Briseis is just one among thousands of women living behind the scenes in this war—the slaves and prostitutes, the nurses, the women who lay out the dead—all of them erased by history. With breathtaking historical detail and luminous prose, Pat Barker brings the teeming world of the Greek camp to vivid life. She offers nuanced, complex portraits of characters and stories familiar from mythology, which, seen from Briseis's perspective, are rife with newfound revelations. Barker's latest builds on her decades-long study of war and its impact on individual lives--and it is nothing short of magnificent.
Content warning
This book contains mentions of sexual assault.
Free sample
Get an early look from the first pages of Pat Barker's Silence of the Girls.
Why I love it
Taylor Jenkins Reid
I'm a sucker for a good retelling, especially if it's about the Ancient Greeks. So I admit that I'm the exact right audience for Pat Barker's The Silence of the Girls. And yet, it still exceeded my expectations.

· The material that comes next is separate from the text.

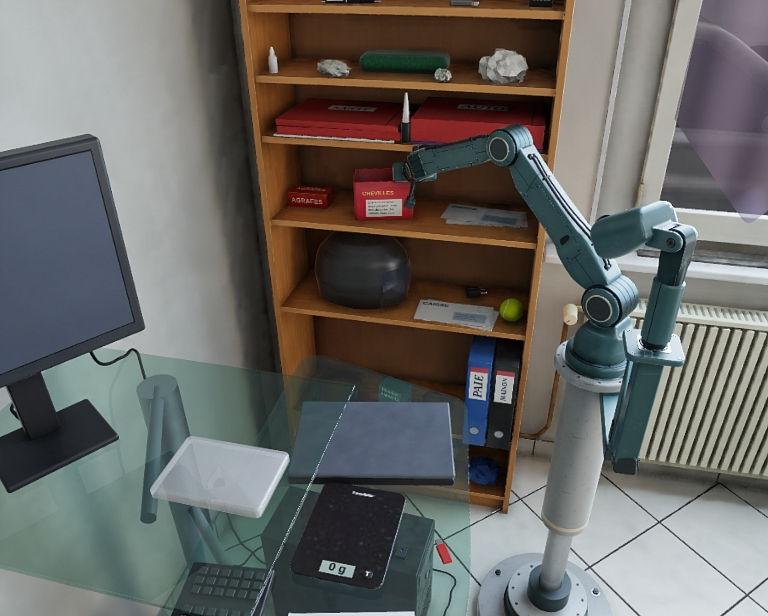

The Silence of the Girls recounts the story of The Iliad as seen through the eyes of Briseis, a Trojan queen taken as a slave by Achilles as his reward for the sack of Lyrnessus. As the years-long battle wages on, Briseis tries to make sense of her new life in the encampments. She bonds with the other women held captive, finds something resembling friendship with Achilles's companion, Patroclus, and soon becomes a pawn between Achilles and King Agamemnon. I knew how it would all shake out from the opening page, but I never understood the story and characters like this.
The story of the Trojan War is often narrated with the presumption that the clashing of men's egos and swords is of the highest honor and import. What I love most about this novel is that Pat Barker strips the story of all that glamorization. There are no true "heroes" here. Instead, we are focused on the humanity of the women caught in the cross fire. Briseis may still be tied up in Achilles's story, but she is no longer silent.